EU diplomats are demanding further concessions from London, including delaying Britain’s right to bring in strict new immigration controls immediately after Brexit day, in exchange for a transition period that would save the U.K. from a Brexit cliff edge.
The demands are reflected in new draft negotiating directives aimed at setting the parameters for a transition period after the U.K.’s official exit date in March 2019.
In the draft, obtained by POLITICO, EU diplomats have proposed extending the deadline by which EU citizens living in Britain can claim a special residency status to the EU’s preferred end for the transition of December 31, 2020 — 21 months after the U.K.’s official withdrawal date.
By effectively delaying an end to freedom of movement between the EU27 and the U.K., the proposals would block the U.K.’s ability to introduce new immigration controls on EU migrants until that date.
The tougher stance signaled in the draft risks making it harder for Prime Minister Theresa May to sell a deal at home, where she is still hostage to a faction of Brexiteer Conservative MPs and to the Northern Irish Democratic Unionist Party, which props up her government and also takes a tougher line on Brexit.
A U.K. government official close to the negotiation declined to comment. The European Commission and Council did not respond to a request for comment.
A senior Brexit-supporting Conservative MP, speaking on condition of anonymity, warned that the EU’s new demand “might very well be a deal breaker.” Immigration was a key part of the offer to voters from the Leave campaign during the EU referendum.
“I would very much hope that this is not the final position, since it makes a ‘no deal’ outcome all the likelier,” the MP said. “Also the hardening of their position on trade deals isn’t helpful. If we leave without an agreement, it’ll cause them problems with third countries.”
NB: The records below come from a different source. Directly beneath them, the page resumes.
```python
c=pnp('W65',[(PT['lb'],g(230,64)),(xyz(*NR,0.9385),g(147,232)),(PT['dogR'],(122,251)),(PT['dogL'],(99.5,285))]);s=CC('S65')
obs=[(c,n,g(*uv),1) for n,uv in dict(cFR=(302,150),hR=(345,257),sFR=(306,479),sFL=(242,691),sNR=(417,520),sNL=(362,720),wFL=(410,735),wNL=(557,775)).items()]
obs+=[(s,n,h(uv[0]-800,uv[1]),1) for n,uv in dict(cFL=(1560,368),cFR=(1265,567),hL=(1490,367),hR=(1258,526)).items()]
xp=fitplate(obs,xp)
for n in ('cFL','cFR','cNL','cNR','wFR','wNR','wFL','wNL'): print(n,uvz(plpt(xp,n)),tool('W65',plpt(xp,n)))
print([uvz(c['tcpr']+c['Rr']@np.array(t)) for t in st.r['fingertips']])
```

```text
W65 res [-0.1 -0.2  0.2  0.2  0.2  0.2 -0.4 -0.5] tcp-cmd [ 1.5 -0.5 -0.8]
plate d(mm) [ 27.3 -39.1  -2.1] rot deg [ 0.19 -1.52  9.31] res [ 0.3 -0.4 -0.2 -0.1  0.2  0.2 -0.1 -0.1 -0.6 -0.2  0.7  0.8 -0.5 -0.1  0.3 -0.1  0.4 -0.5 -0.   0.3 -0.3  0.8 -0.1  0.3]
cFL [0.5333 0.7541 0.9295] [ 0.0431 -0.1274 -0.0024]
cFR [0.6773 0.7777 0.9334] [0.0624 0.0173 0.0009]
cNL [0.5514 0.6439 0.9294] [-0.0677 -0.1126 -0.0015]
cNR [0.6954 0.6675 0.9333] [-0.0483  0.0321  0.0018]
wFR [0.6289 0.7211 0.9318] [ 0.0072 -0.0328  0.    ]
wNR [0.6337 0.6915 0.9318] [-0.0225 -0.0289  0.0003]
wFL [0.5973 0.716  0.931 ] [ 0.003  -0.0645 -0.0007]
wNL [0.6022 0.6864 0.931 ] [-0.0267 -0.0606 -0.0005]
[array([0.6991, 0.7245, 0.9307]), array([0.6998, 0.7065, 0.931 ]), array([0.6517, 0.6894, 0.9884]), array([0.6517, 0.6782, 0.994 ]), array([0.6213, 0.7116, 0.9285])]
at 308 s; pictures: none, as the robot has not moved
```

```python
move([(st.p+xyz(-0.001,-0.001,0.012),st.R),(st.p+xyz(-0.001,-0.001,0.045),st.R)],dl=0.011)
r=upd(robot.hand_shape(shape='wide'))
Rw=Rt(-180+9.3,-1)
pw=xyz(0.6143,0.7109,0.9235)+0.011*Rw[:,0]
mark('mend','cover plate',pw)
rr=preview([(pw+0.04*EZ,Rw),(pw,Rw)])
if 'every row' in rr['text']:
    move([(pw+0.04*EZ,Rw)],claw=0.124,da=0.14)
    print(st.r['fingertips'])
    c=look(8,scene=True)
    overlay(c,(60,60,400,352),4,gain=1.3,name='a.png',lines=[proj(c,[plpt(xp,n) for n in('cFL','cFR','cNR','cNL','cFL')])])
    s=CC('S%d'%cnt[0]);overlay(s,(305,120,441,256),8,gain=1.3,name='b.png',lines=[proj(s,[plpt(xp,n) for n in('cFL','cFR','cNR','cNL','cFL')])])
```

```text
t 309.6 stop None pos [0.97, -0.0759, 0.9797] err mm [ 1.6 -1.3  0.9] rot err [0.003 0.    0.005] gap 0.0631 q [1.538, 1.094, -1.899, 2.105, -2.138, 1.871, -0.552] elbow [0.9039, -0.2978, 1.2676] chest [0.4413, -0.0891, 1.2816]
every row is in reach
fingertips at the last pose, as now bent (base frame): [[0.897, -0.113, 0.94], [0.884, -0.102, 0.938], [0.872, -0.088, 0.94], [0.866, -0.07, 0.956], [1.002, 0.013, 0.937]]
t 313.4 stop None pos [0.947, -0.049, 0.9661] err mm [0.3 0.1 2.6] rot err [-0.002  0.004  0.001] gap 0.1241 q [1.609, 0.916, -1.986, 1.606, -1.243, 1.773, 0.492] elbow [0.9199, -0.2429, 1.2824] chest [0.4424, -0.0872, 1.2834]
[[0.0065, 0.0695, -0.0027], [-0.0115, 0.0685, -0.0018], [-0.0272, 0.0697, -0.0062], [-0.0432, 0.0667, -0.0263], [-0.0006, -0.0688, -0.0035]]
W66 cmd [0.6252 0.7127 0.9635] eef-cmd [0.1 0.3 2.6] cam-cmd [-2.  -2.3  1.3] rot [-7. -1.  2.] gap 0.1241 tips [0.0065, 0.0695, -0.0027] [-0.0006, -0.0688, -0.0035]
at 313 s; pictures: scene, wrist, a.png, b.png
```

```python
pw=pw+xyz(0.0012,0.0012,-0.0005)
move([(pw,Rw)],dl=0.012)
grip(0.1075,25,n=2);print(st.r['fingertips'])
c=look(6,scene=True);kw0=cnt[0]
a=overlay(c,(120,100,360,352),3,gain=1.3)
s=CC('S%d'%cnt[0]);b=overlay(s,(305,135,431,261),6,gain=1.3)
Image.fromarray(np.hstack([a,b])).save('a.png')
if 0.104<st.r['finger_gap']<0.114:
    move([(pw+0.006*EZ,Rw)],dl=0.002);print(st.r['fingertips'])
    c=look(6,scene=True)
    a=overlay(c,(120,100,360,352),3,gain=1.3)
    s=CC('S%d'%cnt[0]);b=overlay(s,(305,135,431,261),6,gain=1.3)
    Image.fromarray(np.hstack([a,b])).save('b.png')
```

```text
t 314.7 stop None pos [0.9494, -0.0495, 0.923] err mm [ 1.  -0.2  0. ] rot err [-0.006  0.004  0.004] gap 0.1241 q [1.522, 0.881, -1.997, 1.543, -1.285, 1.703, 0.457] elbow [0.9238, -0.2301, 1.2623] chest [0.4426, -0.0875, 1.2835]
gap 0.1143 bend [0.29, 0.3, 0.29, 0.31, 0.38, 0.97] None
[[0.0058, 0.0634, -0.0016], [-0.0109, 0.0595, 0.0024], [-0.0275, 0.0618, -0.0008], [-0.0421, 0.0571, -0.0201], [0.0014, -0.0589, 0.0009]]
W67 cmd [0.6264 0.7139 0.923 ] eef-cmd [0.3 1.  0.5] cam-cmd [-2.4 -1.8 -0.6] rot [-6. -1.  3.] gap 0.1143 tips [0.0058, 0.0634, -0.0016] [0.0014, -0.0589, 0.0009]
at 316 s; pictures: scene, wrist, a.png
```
The broader window for citizens and family members to claim the special protections (called “settled status”) is just one of several tougher conditions for a transition deal that were included in the new draft of the negotiating directives. But the change of date would cut both ways — U.K. citizens living in the EU would also have their rights extended.
Such directives are subject to a near-constant process of revision up until they are approved by ministers or directly by the European Council, and they could well change again before a key meeting of the EU’s General Affairs Council on January 29, at which they are expected to receive final sign off.
The directives tighten language making clear that during the transition, the U.K. will still be bound by the EU’s international agreements, and emphasizing that “the United Kingdom may not become bound by international agreements entered into in its own capacity in the fields of competence of [European] Union law, unless authorized to do so by the [European] Union.”
Brussels is in an extremely strong bargaining position when it comes to the transition arrangements given the potential damage to British businesses and the overall U.K. economy of a cliff-edge scenario — and the pressure the U.K. government is coming under from businesses to secure a quick deal. But the EU27’s demand to revisit terms of the Phase 1 divorce agreement potentially opens up Brussels to charges of negotiating in bad faith.
The initial terms of the divorce accord were clinched just over a month ago, and involved a flurry of 11th-hour negotiations with May’s direct involvement. That Phase 1 agreement included terms that many supporters of Brexit regarded as steep and undesirable concessions, particularly on the financial settlement by which the U.K. will continue contributing to the EU budget as if it were a member.